Q & A with Peter Fogg Story Image 5

Drew: When was your first design actually produced for retail?

Peter: My first shoe was the Air Humara, designed in 1995, and I guess it made it to retail in late 1996 or early 1997. Designers usually remember when a shoe was designed but retail and production dates not so much.

Q & A with Peter Fogg Story Image 3

Drew: Can you share the story behind the Humara line? What does “Humara” mean? Why do you think that line was so successful?

Peter: The story is interesting because in 1995, the running category decided they wanted to take control of the trail running product and let a designer with no footwear experience do the designs. Before 1995, trail running product was a little hit or miss. The running team really wanted to focus on making great running shoes that could be used on trails, so a high priority was placed on making a performance running shoe first. The name Humara comes from the Tarahumara people living in Mexico. The Tarahumara use the word Raràmuri to describe themselves, which means “runners on foot” or “those who run fast” according to Wikipedia. They are very good long-distance runners. I think the Humara line was successful because the designs were fun but also performance-driven. The colorways were bold but also wearable, so they became a shoe to wear all day, not just for running. 

Q & A with Peter Fogg Story Image 5

Drew: What is the backstory behind the Sertig and the Nike phone ad featuring Anita Weyermann?

Peter: The insight and marketing brief came from Europe; they wanted four shoes designed: a mid and low-cut serious trail runner plus a fell running and orienteering shoe. I was to go to Switzerland and Germany for research and inspiration, but I did not have a passport and we could not get one in time. A fellow designer took my place and ended up designing the fell and orienteering shoes. This was good for me because it let me focus on just the Sertig and Albis. I was happy with the design directions, but when the first samples came from the factory, my European marking person was not sure. He was thinking I should redesign it, but my marketing person at Nike talked to him, and they decided to go forward with the existing design. This is the same marketing person that helped save the Humara design. The person on the Sertig phone call must have been a serious mountain runner. I did not meet her. Some of the trail running over there is a cross between hiking and running, and the Sertig mid-cut offered some additional protection from rocks and sticks.  

Q & A with Peter Fogg Story Image 7

Drew: Can you rank your top 10 favorite designs?

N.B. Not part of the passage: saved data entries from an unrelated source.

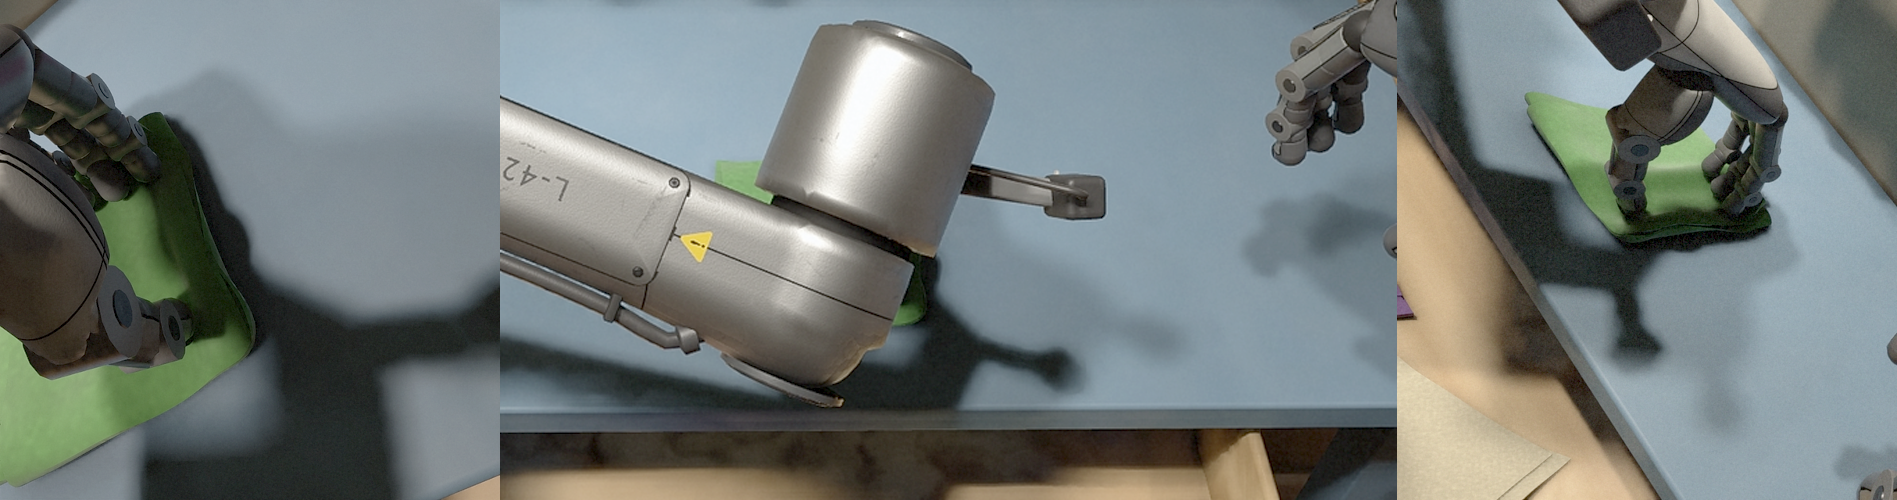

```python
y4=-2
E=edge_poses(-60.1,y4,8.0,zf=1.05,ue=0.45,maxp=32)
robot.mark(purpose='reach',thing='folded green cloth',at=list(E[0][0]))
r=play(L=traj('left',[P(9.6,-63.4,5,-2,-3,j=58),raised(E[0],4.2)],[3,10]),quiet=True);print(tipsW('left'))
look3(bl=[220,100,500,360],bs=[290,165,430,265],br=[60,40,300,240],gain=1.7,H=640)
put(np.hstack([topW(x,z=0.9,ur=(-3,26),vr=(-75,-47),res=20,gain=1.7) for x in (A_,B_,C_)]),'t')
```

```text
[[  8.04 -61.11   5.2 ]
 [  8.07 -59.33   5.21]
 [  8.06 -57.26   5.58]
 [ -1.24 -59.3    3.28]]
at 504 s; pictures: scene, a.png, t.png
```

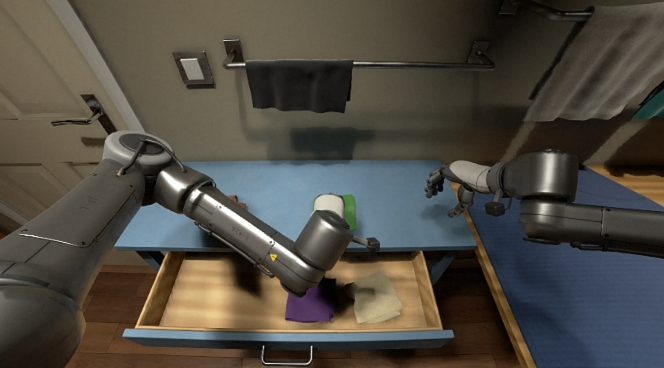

Peter: It’s not easy to rank designs, but here are some of my favorites. There are a lot of firsts in this list:

1.  Air Humara – My first complete shoe design. Development was not a fan of the design, but marketing believed and supported it.

2.  Zoom Tallac – My first boot design after leaving running and joining ACG. This boot helped redefine what a lightweight boot could be.

3.  Air Terra Humara – First Vis-Air trail shoe. This shoe became a big sales success because it crossed over into style and fashion. Vogue magazine wrote an article about it in 1997.

4. Air Minot – First running shoe with Gore-Tex. Some inspiration came from warning signs, military logos, and slow-moving vehicles.

5.  Zoom Air Terra Sertig – First mid-cut trail running shoe. It was designed for the European market, and the inspiration came from low-profile Formula 1 race cars.

6.  Nike Air Terra Albis 2 – First shoe modeled in 3D for the factory. From a performance and design point of view, this shoe turned out very good.

7.  Water Cat – This shoe makes the list because it is very unique. It was almost dropped because it was so strange – a fully considered design reducing waste and adhesives.

8.  Nike Zoom Ashiko – First Flywire boot designed to be lightweight and protective with a classic look from early ACG boots. The bright orange colorway was awesome.

9.  Nike Hyperdunk 13 – From my basketball days. I enjoyed working on the Hyperdunk and trying to make it the best performance basketball shoe I could. 

10.  Nike Air Bakin’ Boot – This boot was designed while I was working in NSW (Nike Sports Wear). Using the old Bakin basketball shoe inspiration and combining it with Foamposite and Vis-Air to make a boot was fun. I like the way it turned out.

Q & A with Peter Fogg Story Image 9

Drew: What was your favorite technology to utilize in footwear? Zoom Air? Goatek? Anything else?

Peter: Zoom Air was always a favorite and proven technology to use in my footwear designs.  For trail shoes, it just made sense because of the cushioning and low-profile designs. I think Goatek was very cool also, but it didn’t really catch on with the trail runners. Maybe Nike should bring it back. Foamposite and Flywire were also fun technologies to work with.  

Q&A with Peter Fogg Story Image 6

Drew: What are you up to these days?

Peter: I’m keeping busy. I help my wife design and produce a line of animal quilt patterns she sells online and at trade shows. We travel together more and are going on a boat cruise vacation in the Mediterranean this summer. In my spare time, I do some freelance work and digital painting. I always have a project to do around the house and yard because, when the sun is out, I’m usually out riding my motorcycle. Our three lovely kids still live in the Northwest and visiting them and seeing the grandkids is a special treat!